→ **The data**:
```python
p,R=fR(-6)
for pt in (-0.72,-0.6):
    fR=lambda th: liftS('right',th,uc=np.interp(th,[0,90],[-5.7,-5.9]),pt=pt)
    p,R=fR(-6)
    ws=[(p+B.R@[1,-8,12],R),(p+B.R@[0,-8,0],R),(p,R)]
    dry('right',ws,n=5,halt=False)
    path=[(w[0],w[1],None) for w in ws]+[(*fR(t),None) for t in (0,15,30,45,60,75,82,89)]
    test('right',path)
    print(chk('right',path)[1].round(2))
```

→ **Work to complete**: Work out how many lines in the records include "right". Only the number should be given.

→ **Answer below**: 4